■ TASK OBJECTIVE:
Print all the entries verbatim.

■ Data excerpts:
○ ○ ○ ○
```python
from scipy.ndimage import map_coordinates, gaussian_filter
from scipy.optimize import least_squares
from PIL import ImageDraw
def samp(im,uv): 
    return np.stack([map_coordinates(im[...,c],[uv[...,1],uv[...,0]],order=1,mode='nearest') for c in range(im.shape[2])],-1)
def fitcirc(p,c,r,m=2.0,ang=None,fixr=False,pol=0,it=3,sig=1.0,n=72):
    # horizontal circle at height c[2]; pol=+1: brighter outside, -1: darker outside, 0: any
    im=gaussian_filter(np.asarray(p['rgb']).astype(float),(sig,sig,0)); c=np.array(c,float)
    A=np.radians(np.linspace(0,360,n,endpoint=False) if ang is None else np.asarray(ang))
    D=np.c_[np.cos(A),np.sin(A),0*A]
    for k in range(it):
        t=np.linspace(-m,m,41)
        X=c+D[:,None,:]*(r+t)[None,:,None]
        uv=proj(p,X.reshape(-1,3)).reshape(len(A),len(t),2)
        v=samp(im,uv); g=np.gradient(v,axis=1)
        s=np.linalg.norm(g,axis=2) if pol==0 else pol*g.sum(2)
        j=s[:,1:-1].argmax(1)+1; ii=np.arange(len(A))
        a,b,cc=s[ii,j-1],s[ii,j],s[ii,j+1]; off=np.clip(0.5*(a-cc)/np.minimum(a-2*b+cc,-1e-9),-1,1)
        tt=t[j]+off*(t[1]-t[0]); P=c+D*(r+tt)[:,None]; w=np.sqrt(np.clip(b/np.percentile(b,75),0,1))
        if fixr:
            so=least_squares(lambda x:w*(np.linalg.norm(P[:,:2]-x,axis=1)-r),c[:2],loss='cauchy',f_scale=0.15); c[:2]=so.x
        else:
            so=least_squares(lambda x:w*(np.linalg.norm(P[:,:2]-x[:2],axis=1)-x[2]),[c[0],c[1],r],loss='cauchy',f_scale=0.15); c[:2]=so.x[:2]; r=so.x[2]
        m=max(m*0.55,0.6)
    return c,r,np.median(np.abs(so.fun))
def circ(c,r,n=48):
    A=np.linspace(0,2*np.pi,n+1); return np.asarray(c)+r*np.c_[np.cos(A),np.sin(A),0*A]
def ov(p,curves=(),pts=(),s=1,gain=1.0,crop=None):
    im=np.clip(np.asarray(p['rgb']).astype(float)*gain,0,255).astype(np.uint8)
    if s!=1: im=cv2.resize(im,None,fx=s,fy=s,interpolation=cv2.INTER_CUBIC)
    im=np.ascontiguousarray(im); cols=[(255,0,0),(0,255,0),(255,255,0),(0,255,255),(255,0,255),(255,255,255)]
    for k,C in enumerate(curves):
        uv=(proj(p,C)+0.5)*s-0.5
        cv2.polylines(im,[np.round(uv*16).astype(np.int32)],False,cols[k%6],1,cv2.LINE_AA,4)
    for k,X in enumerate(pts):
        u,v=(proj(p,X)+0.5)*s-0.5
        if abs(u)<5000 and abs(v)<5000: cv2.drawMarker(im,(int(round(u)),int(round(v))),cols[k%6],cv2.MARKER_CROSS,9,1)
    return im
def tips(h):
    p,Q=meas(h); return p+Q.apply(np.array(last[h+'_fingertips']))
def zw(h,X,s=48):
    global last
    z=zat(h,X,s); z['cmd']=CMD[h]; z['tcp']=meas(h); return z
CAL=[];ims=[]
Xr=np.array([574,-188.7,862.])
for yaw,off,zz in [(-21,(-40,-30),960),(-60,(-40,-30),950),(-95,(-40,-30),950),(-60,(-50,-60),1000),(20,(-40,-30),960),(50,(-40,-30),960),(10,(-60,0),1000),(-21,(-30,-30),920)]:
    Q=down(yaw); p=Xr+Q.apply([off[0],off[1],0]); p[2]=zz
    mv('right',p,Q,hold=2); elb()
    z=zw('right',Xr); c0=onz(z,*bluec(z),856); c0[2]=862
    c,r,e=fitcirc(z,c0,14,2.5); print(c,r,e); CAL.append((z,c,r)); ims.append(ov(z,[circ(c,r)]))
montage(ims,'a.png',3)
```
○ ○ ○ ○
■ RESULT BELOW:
```python
from scipy.ndimage import map_coordinates, gaussian_filter
from scipy.optimize import least_squares
from PIL import ImageDraw
def samp(im,uv): 
    return np.stack([map_coordinates(im[...,c],[uv[...,1],uv[...,0]],order=1,mode='nearest') for c in range(im.shape[2])],-1)
def fitcirc(p,c,r,m=2.0,ang=None,fixr=False,pol=0,it=3,sig=1.0,n=72):
    # horizontal circle at height c[2]; pol=+1: brighter outside, -1: darker outside, 0: any
    im=gaussian_filter(np.asarray(p['rgb']).astype(float),(sig,sig,0)); c=np.array(c,float)
    A=np.radians(np.linspace(0,360,n,endpoint=False) if ang is None else np.asarray(ang))
    D=np.c_[np.cos(A),np.sin(A),0*A]
    for k in range(it):
        t=np.linspace(-m,m,41)
        X=c+D[:,None,:]*(r+t)[None,:,None]
        uv=proj(p,X.reshape(-1,3)).reshape(len(A),len(t),2)
        v=samp(im,uv); g=np.gradient(v,axis=1)
        s=np.linalg.norm(g,axis=2) if pol==0 else pol*g.sum(2)
        j=s[:,1:-1].argmax(1)+1; ii=np.arange(len(A))
        a,b,cc=s[ii,j-1],s[ii,j],s[ii,j+1]; off=np.clip(0.5*(a-cc)/np.minimum(a-2*b+cc,-1e-9),-1,1)
        tt=t[j]+off*(t[1]-t[0]); P=c+D*(r+tt)[:,None]; w=np.sqrt(np.clip(b/np.percentile(b,75),0,1))
        if fixr:
            so=least_squares(lambda x:w*(np.linalg.norm(P[:,:2]-x,axis=1)-r),c[:2],loss='cauchy',f_scale=0.15); c[:2]=so.x
        else:
            so=least_squares(lambda x:w*(np.linalg.norm(P[:,:2]-x[:2],axis=1)-x[2]),[c[0],c[1],r],loss='cauchy',f_scale=0.15); c[:2]=so.x[:2]; r=so.x[2]
        m=max(m*0.55,0.6)
    return c,r,np.median(np.abs(so.fun))
def circ(c,r,n=48):
    A=np.linspace(0,2*np.pi,n+1); return np.asarray(c)+r*np.c_[np.cos(A),np.sin(A),0*A]
def ov(p,curves=(),pts=(),s=1,gain=1.0,crop=None):
    im=np.clip(np.asarray(p['rgb']).astype(float)*gain,0,255).astype(np.uint8)
    if s!=1: im=cv2.resize(im,None,fx=s,fy=s,interpolation=cv2.INTER_CUBIC)
    im=np.ascontiguousarray(im); cols=[(255,0,0),(0,255,0),(255,255,0),(0,255,255),(255,0,255),(255,255,255)]
    for k,C in enumerate(curves):
        uv=(proj(p,C)+0.5)*s-0.5
        cv2.polylines(im,[np.round(uv*16).astype(np.int32)],False,cols[k%6],1,cv2.LINE_AA,4)
    for k,X in enumerate(pts):
        u,v=(proj(p,X)+0.5)*s-0.5
        if abs(u)<5000 and abs(v)<5000: cv2.drawMarker(im,(int(round(u)),int(round(v))),cols[k%6],cv2.MARKER_CROSS,9,1)
    return im
def tips(h):
    p,Q=meas(h); return p+Q.apply(np.array(last[h+'_fingertips']))
def zw(h,X,s=48):
    global last
    z=zat(h,X,s); z['cmd']=CMD[h]; z['tcp']=meas(h); return z
CAL=[];ims=[]
Xr=np.array([574,-188.7,862.])
for yaw,off,zz in [(-21,(-40,-30),960),(-60,(-40,-30),950),(-95,(-40,-30),950),(-60,(-50,-60),1000),(20,(-40,-30),960),(50,(-40,-30),960),(10,(-60,0),1000),(-21,(-30,-30),920)]:
    Q=down(yaw); p=Xr+Q.apply([off[0],off[1],0]); p[2]=zz
    mv('right',p,Q,hold=2); elb()
    z=zw('right',Xr); c0=onz(z,*bluec(z),856); c0[2]=862
    c,r,e=fitcirc(z,c0,14,2.5); print(c,r,e); CAL.append((z,c,r)); ims.append(ov(z,[circ(c,r)]))
montage(ims,'a.png',3)
```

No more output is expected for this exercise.